The Carnation murders were a mass murder that occurred on December 24, 2007, near Carnation, Washington, United States, a small rural town 25 mi east of Seattle. The murders took place in the home of Wayne Scott Anderson and Judy Anderson. Six people, comprising three generations of the Anderson family, were killed.

==Victims==
Six people were killed:
- Wayne Scott Anderson, 60, a Boeing Tool Engineering Manager and husband of Judy Anderson
- Judy Anderson, 61, a postal worker, and wife of Wayne Scott Anderson
- Scott Anderson, 32, son of Wayne and Judy
- Erica Mantle Anderson, 32, wife of Scott
- Olivia Anderson, 5, daughter of Scott and Erica
- Nathan Anderson, 3, son of Scott and Erica

==Crime==
According to testimony, Joseph Thomas McEnroe and Michele Kristen Anderson armed themselves and drove their pickup to the home of her parents, Wayne and Judy Anderson, on the afternoon of December 24, 2007.

Once inside, McEnroe distracted Judy Anderson, who was wrapping Christmas gifts, while Michele attempted to shoot her father. Michele's gun jammed, so McEnroe killed Wayne and then Judy Anderson.

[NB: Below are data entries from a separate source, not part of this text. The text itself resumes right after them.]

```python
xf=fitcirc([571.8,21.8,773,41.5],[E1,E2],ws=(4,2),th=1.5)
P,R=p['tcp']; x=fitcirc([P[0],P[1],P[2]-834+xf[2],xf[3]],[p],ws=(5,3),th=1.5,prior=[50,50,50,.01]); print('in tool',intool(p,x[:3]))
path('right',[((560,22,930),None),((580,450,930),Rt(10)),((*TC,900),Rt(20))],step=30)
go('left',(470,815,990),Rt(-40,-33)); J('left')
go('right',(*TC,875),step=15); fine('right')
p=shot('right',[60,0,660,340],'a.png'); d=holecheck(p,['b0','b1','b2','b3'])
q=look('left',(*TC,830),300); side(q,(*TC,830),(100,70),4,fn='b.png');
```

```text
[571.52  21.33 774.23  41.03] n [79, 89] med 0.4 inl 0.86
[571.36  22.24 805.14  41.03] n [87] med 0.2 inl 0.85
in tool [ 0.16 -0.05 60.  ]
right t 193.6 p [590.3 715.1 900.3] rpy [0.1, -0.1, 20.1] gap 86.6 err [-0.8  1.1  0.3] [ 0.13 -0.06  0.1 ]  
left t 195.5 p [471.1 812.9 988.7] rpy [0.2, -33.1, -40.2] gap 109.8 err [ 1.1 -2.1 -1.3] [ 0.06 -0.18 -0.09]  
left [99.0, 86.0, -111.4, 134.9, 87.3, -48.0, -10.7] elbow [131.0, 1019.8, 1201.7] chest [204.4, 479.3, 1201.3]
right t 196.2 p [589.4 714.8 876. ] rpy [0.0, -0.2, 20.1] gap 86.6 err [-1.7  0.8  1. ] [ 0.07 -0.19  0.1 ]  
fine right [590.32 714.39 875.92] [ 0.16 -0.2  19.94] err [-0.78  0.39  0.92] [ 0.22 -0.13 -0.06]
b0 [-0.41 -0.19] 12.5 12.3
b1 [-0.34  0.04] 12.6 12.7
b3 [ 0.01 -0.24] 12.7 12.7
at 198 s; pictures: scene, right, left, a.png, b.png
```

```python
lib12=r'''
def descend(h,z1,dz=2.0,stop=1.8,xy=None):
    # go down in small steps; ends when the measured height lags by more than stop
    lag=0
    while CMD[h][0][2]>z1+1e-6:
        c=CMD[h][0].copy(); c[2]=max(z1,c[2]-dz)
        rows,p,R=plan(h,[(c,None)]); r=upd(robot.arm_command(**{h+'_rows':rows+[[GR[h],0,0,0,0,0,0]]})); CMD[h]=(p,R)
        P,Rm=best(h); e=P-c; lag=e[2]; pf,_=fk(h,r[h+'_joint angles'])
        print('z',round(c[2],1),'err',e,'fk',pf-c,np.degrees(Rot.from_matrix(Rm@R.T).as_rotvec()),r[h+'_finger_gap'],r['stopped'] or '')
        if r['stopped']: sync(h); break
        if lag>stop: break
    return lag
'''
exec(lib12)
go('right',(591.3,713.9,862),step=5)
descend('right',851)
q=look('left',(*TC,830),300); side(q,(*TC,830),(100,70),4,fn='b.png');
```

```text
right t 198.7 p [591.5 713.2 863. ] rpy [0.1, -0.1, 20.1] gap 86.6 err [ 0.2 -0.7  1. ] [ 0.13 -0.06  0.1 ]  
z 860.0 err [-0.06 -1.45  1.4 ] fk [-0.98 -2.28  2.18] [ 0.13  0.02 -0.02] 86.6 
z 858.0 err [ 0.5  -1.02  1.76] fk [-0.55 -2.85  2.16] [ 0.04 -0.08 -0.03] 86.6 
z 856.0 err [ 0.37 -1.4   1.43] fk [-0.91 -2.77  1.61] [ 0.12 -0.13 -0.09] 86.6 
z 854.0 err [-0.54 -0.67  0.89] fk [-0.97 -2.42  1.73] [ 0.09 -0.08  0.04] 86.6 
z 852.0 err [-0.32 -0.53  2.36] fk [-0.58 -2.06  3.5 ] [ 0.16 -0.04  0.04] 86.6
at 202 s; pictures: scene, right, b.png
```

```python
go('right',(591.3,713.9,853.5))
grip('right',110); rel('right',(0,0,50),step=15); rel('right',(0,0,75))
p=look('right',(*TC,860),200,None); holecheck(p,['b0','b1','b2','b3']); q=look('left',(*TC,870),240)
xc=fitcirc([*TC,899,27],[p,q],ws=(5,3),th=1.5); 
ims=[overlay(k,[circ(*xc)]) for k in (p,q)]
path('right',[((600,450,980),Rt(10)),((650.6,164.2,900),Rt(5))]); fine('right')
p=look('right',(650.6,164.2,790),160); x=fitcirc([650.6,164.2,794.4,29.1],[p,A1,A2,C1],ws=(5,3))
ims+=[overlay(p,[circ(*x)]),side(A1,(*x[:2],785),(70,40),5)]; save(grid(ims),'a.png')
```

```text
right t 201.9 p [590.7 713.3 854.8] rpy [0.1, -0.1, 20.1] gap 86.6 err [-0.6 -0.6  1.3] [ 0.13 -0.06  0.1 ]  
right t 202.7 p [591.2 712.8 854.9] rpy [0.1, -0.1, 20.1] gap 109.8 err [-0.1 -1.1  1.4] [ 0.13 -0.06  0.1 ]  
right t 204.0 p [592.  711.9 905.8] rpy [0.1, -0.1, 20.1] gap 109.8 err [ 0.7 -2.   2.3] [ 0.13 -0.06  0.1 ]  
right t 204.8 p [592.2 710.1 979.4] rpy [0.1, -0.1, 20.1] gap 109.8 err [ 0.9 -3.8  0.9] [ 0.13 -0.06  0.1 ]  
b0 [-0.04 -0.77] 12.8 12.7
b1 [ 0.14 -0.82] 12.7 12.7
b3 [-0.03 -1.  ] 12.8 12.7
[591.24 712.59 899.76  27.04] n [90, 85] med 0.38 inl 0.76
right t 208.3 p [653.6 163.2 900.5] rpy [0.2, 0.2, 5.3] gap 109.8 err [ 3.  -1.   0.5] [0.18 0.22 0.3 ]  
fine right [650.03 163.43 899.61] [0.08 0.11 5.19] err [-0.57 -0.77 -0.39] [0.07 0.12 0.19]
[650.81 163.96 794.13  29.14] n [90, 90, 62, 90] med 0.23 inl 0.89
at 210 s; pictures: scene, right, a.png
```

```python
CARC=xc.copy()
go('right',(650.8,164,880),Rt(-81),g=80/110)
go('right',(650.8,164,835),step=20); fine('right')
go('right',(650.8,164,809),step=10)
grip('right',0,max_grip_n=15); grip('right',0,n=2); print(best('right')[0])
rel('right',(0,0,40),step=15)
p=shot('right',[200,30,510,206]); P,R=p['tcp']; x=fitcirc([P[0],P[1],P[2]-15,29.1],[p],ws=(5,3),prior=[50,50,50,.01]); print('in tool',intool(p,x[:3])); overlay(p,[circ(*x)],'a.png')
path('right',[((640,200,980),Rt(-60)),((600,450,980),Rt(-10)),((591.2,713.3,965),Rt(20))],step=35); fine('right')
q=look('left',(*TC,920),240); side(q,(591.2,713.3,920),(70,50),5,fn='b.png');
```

The two then dragged the bodies outside and carefully cleaned the home and waited for Michele Anderson's older brother, Scott, his wife, Erica, both 32, and their two young children to arrive.

Once the family arrived, Michele Anderson shot her brother several times, killing him. McEnroe and Anderson shot Erica Anderson. Wounded, she managed to get to the home's cordless phone and dialed 9-1-1. The connection only lasted a few seconds and dispatchers heard what sounded to them like people arguing at a party. McEnroe was able to grab the phone from her, tore the batteries out of the receiver, and smashed it on the floor. McEnroe delivered the fatal shot to Erica, and he then shot and killed the children, 5-year-old Olivia and 3-year-old Nathan, at the request of Anderson because they didn't want witnesses and said the children would be scarred for life having seen their parents killed. All 6 victims were shot in the head. The pair had fired a combined total of 16 shots. Police were dispatched to the scene in response to the 9-1-1 call, but the gate to the property was locked and the officers decided not to investigate further. The gate was only locked because Michele Anderson had run out to lock it after she realized Erica's 9-1-1 call went through.

The bodies were discovered two days later, on December 26, when Judy's best friend and co-worker Linda Thiele went to the home to see why she was absent from work. She looked in the window and saw bodies on the floor, so she called 9-1-1. She initially thought she was looking at the bodies of Wayne and Judy, but they turned out to be Scott's and Erica's bodies. While King County detectives were at the property in response to Thiele's 9-1-1 call, McEnroe and Michele Anderson drove up and were brought in for questioning. Eventually, both of them admitted to the murders and were arrested.

Prosecutors told jurors the motive for the killings was money. Anderson alleged her brother owed her money and she believed that she had been slighted and mistreated by her parents and brother.

==Arrests==
Arrested and indicted as the perpetrators of the killings were Michele Kristen Anderson (who was unemployed) and her boyfriend, Joseph Thomas McEnroe (a Target employee), both aged 29. They were each charged with six counts of first-degree murder. Michele is the younger sister of Scott and the youngest child of Wayne and Judy.

The suspects waived their right to appear in court. Police say they confessed to the killings.

==Trial and sentencing==
McEnroe confessed to the murders in January 2014 in an effort to avoid execution. On December 19, 2014, a 16-member jury was selected to hear the case against McEnroe. On March 25, 2015, the jury found Joseph McEnroe guilty of aggravated first-degree murder on all six counts. On May 13, 2015, Joseph McEnroe, who had several severe meltdowns during trial, was sentenced to life in prison, and avoided the death penalty, mainly due to a statewide moratorium on the death penalty by then-governor Jay Inslee. On March 4, 2016, Michele Anderson was found guilty of six counts of aggravated first-degree murder. She was sentenced to life imprisonment in April 2016. McEnroe is currently imprisoned in the Washington State Penitentiary and Anderson is currently imprisoned in the Washington Corrections Center for Women.